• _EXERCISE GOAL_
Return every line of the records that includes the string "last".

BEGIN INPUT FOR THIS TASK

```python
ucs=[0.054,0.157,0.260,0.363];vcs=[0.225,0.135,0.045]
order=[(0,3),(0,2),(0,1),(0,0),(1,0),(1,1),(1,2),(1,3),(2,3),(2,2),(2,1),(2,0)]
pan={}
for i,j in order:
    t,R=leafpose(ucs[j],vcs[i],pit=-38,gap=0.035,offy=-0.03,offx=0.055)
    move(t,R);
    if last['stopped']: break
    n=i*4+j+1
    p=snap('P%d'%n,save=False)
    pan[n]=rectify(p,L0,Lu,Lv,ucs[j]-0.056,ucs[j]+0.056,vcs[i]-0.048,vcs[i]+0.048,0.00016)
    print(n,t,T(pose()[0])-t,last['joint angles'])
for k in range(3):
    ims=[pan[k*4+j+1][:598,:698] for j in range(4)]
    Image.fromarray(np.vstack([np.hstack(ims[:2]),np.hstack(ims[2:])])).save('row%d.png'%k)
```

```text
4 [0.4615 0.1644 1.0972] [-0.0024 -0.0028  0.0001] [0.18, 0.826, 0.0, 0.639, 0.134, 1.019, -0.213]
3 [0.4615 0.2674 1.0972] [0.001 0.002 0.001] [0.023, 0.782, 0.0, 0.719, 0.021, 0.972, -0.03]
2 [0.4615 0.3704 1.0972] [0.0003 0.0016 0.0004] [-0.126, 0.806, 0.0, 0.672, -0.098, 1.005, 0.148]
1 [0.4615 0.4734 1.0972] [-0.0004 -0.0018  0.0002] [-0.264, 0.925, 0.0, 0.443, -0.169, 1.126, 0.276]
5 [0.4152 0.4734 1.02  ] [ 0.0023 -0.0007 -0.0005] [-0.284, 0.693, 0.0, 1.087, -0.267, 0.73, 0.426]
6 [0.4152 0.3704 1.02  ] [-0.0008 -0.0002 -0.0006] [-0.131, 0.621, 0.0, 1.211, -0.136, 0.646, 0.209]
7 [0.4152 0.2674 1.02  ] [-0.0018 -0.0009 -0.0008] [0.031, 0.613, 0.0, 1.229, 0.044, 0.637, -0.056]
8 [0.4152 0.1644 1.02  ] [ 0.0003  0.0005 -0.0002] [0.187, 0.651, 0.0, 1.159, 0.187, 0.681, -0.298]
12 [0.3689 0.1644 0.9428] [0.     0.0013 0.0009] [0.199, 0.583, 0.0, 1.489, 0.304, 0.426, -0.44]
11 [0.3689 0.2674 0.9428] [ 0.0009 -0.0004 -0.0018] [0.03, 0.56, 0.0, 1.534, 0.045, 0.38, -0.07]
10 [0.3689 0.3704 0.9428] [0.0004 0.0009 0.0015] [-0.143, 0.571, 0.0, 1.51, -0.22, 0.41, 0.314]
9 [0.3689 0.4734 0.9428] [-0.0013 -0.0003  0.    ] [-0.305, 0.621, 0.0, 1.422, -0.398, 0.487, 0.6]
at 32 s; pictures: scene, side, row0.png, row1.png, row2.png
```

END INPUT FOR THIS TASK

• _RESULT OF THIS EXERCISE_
    if last['stopped']: break
    print(n,t,T(pose()[0])-t,last['joint angles'])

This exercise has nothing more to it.